Das schwierigste für alle Bewohner ist in dieser Situation sicherlich, dass alle Verwöhn-Angebote ausfallen. Keine Wochenhighlights, wie Abendessen, Frühstück oder gar Stationskaffee. Externe Gruppen dürfen seit zwei Wochen nicht mehr ins Haus und unsere ehrenamtlichen Mitarbeiterinnen und Mitarbeiter bleiben seit letzter Woche zuhause und unterstützen uns von dort aus. Wie sieht das konkret aus? Einige Ehrenamtliche bringen kleine Kuchen oder Muffins für die Familien und übergeben uns diese an der Tür, andere holen sich Bastelmaterial und bereiten schon mal die Osternester vor oder bringen frische Blumen für die Tische im Haus.

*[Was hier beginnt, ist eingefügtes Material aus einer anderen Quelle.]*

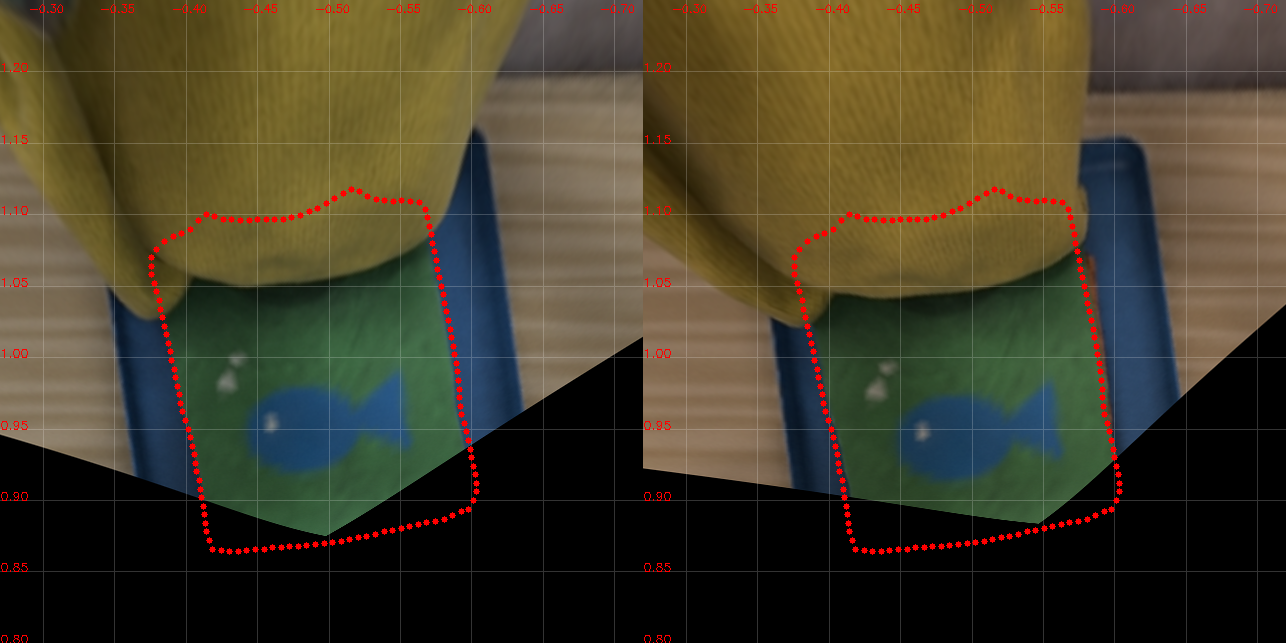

Unsere Familien schlagen sich ganz tapfer, sie können aufgrund der derzeitigen Situation nur eingeschränkt zu den Kindern. Die freie Zeit wird Dank des guten Wetters im Garten in weit voneinander entfernten Liegestühlen oder bei ein wenig Gartenarbeit verbracht. Die Kinder werden mit Spielen, die möglichst viel Distanz bieten, beschäftigt. Wie Sie zu Hause dürfen auch wir dabei unsere ganze Kreativität ausleben. Das klappt in dieser kleinen, abgeschotteten Gemeinschaft wirklich sehr gut. Wir üben uns Tag für Tag in >Gemeinschaft mit Abstand< und sind stolz, dass dies, Dank der Mithilfe aller, so prima klappt.

Und dennoch freuen wir uns darauf, hoffentlich ganz bald unsere Türen wieder weit zu öffnen und Sie alle gesund wiederzusehen. Schön, dass Sie an unserer Seite bleiben.